By the time the soldiers had struggled back with the big piece of wattle, camp-fires were blazing on all sides and they were cooking supper. The firewood crackled, the snow was melting, and the black shadows of soldiers nipped about all over the ground they had occupied and trampled down.

Axes and big knives were at work on all sides. Nobody gave any orders, but the work got done. Enough wood was brought in to last through the night, rough shanties were thrown up for the officers, pots were boiling, guns and ammunition were being checked.

The wattle wall brought in by the men of the Eighth was bent round in a north-facing semicircle and secured against musket-stands; then they built a camp-fire in front of it. There was a drum-roll, names were checked, then they had supper and settled down for the night around the fires, some repairing their foot-gear, some smoking their pipes, while others stripped naked and steamed their clothes to get rid of the lice.



CHAPTER 8

One̶̶̶̶̶̶̶̶̶̶ might have expected that under the unimaginably awful conditions endured by the Russian soldiers at that time – no warm boots, no thick coats, no roof over their heads, deep snow and eighteen degrees of frost, no regular rations because supplies often lagged behind – they must have presented a thoroughly miserable and depressing spectacle.

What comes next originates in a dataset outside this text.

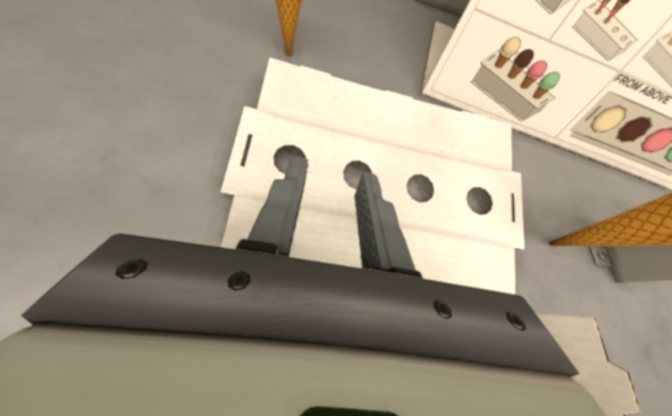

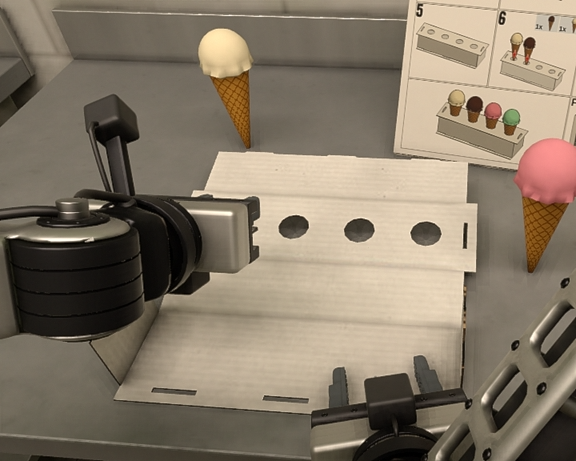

Quite the reverse. Never, not even when their material circumstances were at their best, had the army presented a more buoyant and lively spectacle. This was due to the fact that with every day that passed anything that smacked of dejection or feebleness was being flushed out of the army. Anything physically and morally under strength had been left behind long ago, leaving only the flower of the army, strong in body and spirit.

The camp-fire of the Eighth Company, screened by their wattle fence, became most people’s preferred place. Two sergeants had moved in on them, and their fire blazed brighter than any. They had had to contribute some logs for the privilege of sitting there.

‘Hey, Makeyev, did you get fucking lost, or have the wolves been at you? Get some wood,’ yelled a red-faced, red-haired soldier, screwing up his eyes and blinking because of the smoke, but not moving an inch away from the fire.

‘You. Don’t just stand there gaping. Go and get some wood,’ he shouted to another soldier. The red-haired man was no sergeant, not even a corporal, but he was a tough customer, and he gave orders to anybody weaker than himself. The thin little soldier with a sharp nose who had been accused of gaping got to his feet obediently, and was about to do what he’d been told, but at that moment into the firelight stepped the slender, handsome figure of a young soldier carrying a load of wood.

‘Chuck it down here. Hey, that’s not a bad lot!’

They broke the wood up and piled it on the fire, blew on it and fanned it with the flaps of their greatcoats while the flames hissed and crackled. The soldiers came up closer and lit their pipes. The handsome young soldier who had brought the wood put his hands on his hips and stamped up and down on his frozen feet.

‘Oh, Mother dear, the dew’s cold here, but I’m all right, I’m a musketeer! . . .’ he warbled, chopping off each syllable with a kind of hiccup.

‘Them soles’ll come off!’ cried the red-haired man, noticing that the dancing man’s soles were dangling loose. ‘He likes his bloody dancing!’

The dancer stopped, ripped the loose piece of leather off and threw it into the fire.

‘You’re right there, me old pal,’ said he. He sat down, took a strip of French blue cloth out of his knapsack, and started wrapping it round his foot. ‘It’s the steam what does it,’ he added, stretching his feet out towards the fire.

‘We’re due for some new ones. They say when we’ve gone through them, we’re all gettin’ a double issue of everythin’.’